Molecules 2008, 13(11), 2804-2813;
Submission received: 29 June 2008 / Revised: 19 September 2008 / Accepted: 3 November 2008 / Published: 12 November 2008


In this research, the radical scavenging activity and reducing power of the ethyl acetate fraction and subfractions of Salvia mirzayanii (SM) have been investigated. The plant material was initially extracted with ethanol. The fractionation was carried out using liquid-liquid extraction, then the ethyl acetate fraction, which showed the greatest antioxidant activity, was selected. This fraction was submitted to column chromatography on a Sephadex LH 20 column eluted with pure MeOH to obtain subfractions A-G. No significant differences exist between the IC50 of Salvia mirzayanii ethyl acetate subfraction C (IC50 = 37.9 ± 0.85), F (IC50 = 40.05 ± 1.4) and quercetin (38.84 ± 0.86), (P > 0.05), indicating that the radical scavenging capacity of these two subfractions and quercetin (antioxidant standard) were similar. The reducing power of the ethyl acetate fraction was less than that of all subfractions, except for subfraction A. The greatest amount of phenolic compounds was found in subfraction E (55.23 ± 4.2) and the lowest in subfraction F (5.23 ± 0.18). The greatest total flavonoid content was established in subfraction D (1.84 ± 0.01) and the lowest was in subfraction A (0.108 ± 0.007).

Graphical Abstract


It is well known that reactive oxygen species (ROS) such as O2 (superoxide anion), H2O2 (hydrogen peroxide), and OH (hydroxyl radical) are closely involved in various human diseases such as Alzheimer's disease, aging, cancer, inflammation, rheumatoid arthritis and atherosclerosis [1,2,3]. For several years, many researchers have been searching for powerful but non-toxic antioxidants from natural sources, especially edible or medicinal plants. Such natural antioxidants could prevent the formation of the above reactive species-related disorders in human beings without the use of synthetic compounds, which may be carcinogenic and harmful to the lungs and liver [4].
Also, antioxidants play an important role in nutritional by lengthening the shelf life of food and reducing nutritional losses and formation of harmful substances. However, the safety of synthetic antioxidants, such as butylated hydroxyanisole (BHA) and butylated hydroxytoluene (BHT) are now in doubted [5,6]. Thus, attention is now increasingly paid to the development and utilization of more effective and non-toxic antioxidants of natural origin. A great number of natural medicinal plants have been tested for their antioxidant activities and results have shown that the raw extracts or isolated pure compounds from them were more effective antioxidants in vitro than BHT or vitamin E [7,8,9], so, medicinal plants can be a potential source of natural antioxidants [10].
The high content of antioxidant polyphenolic compounds, such as catechin, ingested in the human diet represents an important source of non-nutritional antioxidants [11]. The benefits of certain non-nutrient antioxidants have been evaluated in several epidemiological studies [12]. In particular, it has been found that polyphenols exert protective effects against the development of cardiovascular diseases [13]. One of the plants containing polyphenols is Salvia which is one of the wide-spread members of the Labiatae (Lamiaceae) family.

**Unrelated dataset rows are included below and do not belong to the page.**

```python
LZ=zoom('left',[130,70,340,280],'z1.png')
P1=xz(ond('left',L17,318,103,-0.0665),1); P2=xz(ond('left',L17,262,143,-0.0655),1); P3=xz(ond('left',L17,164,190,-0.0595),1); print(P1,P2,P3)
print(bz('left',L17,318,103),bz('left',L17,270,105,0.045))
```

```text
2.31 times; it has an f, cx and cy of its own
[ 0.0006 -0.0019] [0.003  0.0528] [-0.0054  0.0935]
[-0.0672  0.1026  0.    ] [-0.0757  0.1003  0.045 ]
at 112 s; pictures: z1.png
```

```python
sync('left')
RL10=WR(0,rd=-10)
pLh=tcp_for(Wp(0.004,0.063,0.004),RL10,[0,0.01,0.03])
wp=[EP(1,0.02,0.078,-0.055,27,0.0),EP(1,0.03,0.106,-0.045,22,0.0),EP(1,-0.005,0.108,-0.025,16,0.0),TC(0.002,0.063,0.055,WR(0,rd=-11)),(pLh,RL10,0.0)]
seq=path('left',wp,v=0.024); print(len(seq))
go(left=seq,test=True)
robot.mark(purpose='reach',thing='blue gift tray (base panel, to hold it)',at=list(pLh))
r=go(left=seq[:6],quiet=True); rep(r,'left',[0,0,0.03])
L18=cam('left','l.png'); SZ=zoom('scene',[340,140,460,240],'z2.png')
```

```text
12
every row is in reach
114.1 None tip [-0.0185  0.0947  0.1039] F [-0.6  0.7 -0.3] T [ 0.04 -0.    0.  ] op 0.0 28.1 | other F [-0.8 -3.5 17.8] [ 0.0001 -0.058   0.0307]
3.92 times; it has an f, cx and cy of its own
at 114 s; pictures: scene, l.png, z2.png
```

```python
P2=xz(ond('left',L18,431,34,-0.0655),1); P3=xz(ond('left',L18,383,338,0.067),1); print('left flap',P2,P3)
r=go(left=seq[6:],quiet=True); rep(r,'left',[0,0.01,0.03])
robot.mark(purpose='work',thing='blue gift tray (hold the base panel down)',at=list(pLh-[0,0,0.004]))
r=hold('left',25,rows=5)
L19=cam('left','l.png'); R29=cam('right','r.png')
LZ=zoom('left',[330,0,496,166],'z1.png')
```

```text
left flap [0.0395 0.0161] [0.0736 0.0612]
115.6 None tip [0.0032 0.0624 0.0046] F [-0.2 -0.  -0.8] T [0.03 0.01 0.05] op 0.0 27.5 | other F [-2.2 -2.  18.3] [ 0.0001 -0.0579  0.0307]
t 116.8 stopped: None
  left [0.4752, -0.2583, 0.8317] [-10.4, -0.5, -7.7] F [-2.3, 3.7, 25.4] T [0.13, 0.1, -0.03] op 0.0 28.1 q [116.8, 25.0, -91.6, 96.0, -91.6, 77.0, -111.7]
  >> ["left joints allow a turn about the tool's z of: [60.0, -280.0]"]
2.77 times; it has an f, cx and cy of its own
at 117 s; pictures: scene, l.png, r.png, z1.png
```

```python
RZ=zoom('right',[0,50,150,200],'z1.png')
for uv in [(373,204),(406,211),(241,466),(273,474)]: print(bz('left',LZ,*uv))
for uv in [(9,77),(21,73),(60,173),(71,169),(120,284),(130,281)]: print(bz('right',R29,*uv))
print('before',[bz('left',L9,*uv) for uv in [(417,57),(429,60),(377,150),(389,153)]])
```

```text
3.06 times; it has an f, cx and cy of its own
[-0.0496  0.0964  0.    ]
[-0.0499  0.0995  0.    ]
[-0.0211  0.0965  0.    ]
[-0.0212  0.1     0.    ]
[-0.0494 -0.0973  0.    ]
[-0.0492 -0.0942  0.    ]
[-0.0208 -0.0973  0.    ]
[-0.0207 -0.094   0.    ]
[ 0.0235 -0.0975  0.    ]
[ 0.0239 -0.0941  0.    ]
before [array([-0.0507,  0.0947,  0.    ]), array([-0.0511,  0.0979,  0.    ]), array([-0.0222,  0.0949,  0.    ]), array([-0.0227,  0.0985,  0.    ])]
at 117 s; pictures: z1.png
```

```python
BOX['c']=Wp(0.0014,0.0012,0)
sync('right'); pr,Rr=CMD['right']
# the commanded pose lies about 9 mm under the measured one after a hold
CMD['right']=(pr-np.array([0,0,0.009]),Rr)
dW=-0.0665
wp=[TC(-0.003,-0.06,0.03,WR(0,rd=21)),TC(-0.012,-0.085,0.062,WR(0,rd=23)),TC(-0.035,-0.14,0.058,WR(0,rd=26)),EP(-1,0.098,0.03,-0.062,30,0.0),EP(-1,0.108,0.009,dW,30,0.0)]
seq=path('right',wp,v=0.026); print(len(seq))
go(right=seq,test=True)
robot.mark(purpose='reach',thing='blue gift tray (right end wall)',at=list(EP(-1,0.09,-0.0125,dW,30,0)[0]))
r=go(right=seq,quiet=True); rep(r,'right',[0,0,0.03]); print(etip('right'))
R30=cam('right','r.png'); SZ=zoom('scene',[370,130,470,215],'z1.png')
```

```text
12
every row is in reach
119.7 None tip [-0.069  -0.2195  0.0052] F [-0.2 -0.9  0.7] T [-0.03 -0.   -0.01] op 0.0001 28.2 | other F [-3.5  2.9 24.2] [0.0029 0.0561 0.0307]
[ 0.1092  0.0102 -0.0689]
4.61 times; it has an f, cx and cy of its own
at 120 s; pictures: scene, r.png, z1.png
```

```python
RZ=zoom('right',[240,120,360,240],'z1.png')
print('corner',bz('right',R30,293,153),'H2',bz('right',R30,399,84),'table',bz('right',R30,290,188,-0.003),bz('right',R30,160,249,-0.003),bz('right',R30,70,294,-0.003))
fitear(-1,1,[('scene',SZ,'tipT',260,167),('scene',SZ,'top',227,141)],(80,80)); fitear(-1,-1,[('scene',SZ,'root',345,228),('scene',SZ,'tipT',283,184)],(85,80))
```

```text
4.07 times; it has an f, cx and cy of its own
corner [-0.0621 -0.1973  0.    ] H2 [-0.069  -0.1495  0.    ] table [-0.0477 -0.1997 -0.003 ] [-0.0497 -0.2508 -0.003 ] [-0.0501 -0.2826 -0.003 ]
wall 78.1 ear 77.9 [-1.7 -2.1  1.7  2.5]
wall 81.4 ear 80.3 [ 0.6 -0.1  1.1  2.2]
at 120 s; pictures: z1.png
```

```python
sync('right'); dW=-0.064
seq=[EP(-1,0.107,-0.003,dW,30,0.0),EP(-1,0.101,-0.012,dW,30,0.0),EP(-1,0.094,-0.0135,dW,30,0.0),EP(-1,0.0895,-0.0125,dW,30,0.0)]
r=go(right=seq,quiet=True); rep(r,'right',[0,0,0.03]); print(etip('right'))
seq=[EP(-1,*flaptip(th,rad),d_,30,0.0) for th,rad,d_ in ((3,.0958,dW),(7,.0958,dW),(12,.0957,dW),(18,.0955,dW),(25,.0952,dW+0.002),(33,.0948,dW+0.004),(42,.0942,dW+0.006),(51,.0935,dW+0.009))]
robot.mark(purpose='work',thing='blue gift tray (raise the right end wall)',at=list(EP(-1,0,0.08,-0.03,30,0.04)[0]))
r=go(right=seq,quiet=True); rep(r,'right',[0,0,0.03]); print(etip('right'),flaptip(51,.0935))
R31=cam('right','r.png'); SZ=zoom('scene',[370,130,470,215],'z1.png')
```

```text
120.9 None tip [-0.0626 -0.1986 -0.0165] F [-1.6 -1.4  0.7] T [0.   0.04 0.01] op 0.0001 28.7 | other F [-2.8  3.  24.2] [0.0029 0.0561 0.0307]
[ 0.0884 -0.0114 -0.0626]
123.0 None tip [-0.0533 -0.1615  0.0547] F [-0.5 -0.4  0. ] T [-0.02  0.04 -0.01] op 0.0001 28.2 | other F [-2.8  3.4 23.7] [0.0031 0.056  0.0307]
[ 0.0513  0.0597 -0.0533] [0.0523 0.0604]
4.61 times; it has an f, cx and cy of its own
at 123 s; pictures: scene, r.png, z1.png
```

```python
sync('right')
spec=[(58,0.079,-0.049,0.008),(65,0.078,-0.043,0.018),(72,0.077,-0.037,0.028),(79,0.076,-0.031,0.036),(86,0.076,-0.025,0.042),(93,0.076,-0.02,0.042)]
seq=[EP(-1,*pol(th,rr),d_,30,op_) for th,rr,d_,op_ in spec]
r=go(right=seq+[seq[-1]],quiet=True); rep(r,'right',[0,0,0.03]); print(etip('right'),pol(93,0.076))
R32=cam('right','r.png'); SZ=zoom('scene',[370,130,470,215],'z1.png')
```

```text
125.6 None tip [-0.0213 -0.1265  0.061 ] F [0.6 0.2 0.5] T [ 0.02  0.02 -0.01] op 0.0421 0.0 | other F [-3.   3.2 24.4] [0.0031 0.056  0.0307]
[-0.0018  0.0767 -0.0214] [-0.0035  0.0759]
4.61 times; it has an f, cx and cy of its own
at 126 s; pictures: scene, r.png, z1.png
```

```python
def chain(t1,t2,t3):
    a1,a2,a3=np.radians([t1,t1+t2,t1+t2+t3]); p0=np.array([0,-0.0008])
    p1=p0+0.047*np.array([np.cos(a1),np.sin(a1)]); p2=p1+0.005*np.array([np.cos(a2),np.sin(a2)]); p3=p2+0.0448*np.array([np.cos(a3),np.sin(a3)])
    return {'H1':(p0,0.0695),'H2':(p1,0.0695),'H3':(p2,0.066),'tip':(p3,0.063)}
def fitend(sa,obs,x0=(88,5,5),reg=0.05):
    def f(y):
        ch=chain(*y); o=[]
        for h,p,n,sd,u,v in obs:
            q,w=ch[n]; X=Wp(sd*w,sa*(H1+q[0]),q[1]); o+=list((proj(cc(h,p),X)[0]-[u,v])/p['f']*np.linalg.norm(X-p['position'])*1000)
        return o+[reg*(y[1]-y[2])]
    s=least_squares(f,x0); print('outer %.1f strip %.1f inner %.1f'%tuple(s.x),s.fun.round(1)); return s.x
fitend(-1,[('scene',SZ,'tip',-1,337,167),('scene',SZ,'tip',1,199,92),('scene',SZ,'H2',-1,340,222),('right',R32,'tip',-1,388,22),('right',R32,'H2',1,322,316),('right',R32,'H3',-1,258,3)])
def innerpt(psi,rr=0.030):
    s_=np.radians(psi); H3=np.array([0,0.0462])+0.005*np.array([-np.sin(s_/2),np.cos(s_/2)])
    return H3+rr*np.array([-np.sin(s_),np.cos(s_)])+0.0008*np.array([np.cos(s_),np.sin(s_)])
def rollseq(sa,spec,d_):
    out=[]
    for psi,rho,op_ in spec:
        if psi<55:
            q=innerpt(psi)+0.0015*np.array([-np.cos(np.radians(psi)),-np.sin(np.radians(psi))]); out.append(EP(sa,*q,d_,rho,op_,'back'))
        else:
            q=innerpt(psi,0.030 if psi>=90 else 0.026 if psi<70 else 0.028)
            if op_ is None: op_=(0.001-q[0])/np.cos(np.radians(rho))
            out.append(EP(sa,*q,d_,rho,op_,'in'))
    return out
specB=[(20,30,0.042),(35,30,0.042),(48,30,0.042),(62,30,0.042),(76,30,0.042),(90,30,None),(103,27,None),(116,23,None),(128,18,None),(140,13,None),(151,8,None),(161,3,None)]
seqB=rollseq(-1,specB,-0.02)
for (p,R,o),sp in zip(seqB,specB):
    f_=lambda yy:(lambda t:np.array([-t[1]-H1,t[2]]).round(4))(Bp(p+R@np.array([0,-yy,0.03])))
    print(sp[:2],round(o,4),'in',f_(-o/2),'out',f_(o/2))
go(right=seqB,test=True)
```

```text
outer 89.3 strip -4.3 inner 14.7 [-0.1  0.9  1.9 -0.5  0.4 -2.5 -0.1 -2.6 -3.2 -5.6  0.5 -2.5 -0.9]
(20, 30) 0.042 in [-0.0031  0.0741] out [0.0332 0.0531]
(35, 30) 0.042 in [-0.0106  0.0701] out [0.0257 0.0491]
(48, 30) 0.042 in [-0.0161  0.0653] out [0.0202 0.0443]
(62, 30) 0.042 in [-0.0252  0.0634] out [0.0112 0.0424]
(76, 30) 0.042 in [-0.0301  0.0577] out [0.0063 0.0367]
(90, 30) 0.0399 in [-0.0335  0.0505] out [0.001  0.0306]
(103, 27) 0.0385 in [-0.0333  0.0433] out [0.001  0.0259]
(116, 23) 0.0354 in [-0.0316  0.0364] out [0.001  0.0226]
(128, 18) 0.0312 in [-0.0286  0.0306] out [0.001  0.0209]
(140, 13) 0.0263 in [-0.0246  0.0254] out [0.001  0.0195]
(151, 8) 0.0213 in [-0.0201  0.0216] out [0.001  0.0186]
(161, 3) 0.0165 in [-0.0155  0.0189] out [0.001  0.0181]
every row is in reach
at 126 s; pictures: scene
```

The Labiatae comprise about 900 herbs and shrubs, growing in the temperate and warmer zones of the world. Some of these species feature prominently in the pharmacopoeias of many countries throughout the world [14,15,16,17].
Previously, the ethyl acetate fraction of Salvia mirzayanii showed significant antioxidant activity in comparison with crude extract as well as the other fractions [18]. Antioxidant activity can be measured by radical scavenging activity and reducing power. Since several compounds are present in the ethyl acetate fraction based on its TLC (data not shown), the properties of Salvia mirzayanii (SM) subfractions were investigated. The total amount of phenolic and flavonoids compounds from the ethyl acetate subfractions has also been determined.

Results and Discussion

The range of traditional applications of the Salvia herbs in domestic medicine seems to be endless: they have been used as a medication against perspiration and fever, as a carminative, spasmolytic, an antiseptic/bactericide, astringent, as gargles or mouthwashes against mouth, tongue and throat inflammation, as a wound healing agent, as a cure for skin and hair, against rheumatism and sexual debility, in treating mental and nervous conditions and as an insecticide [14,15,16,17]. Also, in addition to antioxidant and estrogenic activity, many Salvia species and their isolated constituents have demonstrated anti-inflammatory properties [19]. Sephadex LH-20 is routinely used for separation of flavonoids, including agylcones and glycones. It is a good stationary phase for the isolation of flavonoids from terpenoids. In this research, the ethyl actate subfractions, which were obtained using Sephadex LH-20 chromatography were investigated for antioxidant properties. The antioxidant activity of plant extracts can be measured by using reducing power and radical scavenging activity assays.
In the reducing power assay, the more antioxidant compounds convert the oxidation form of iron (Fe+3) in ferric chloride to ferrous (Fe+2). The results of this research showed that the reducing power of the SM ethyl acetate fraction was less than all subfractions except for subfraction A (Figure 1, Table 1), meaning that during the fractionation process an increase in the antioxidant activity occurred.
Figure 1. Reducing power of Salvia mirzayanii ethyl acetate subfractions compared with quercetin (was diluted 1:10) as standard. Subfraction C (was diluted 1:2) and subfraction D (was diluted 1:4).
Figure 1. Reducing power of Salvia mirzayanii ethyl acetate subfractions compared with quercetin (was diluted 1:10) as standard. Subfraction C (was diluted 1:2) and subfraction D (was diluted 1:4).
Molecules 13 02804 g001
Table 1. Concentration of Salvia mirzayanii subfractions at absorbance 0.5 compared with quercetin as standard in reducing power assay.
Table 1. Concentration of Salvia mirzayanii subfractions at absorbance 0.5 compared with quercetin as standard in reducing power assay.
SamplesConcentration µg/mL (Absorbance 0.5)
Crude extract ND
Sal. ethyl acetate fraction 169.04± 7.8
Sal. ethyl acetate subfraction A > 400
Sal. ethyl acetate subfraction B ND
Sal. ethyl acetate subfraction C 63.13± 2.8
Sal. ethyl acetate subfraction D 62.5 ± 3.04
Sal. ethyl acetate subfraction E 100± 5.2
Sal. ethyl acetate subfraction F 100± 4.8
Sal. ethyl acetate subfraction G 150± 5.4
Quercetin 10± 0.06
ND: non detected; Sal: Salvia mirzayanii
The reducing power of all ethyl acetate subfractions was less than quercetin (P < 0.001, Table 1) and this power of subfractions C and D were more than the other subfractions (P < 0.001, Table 1).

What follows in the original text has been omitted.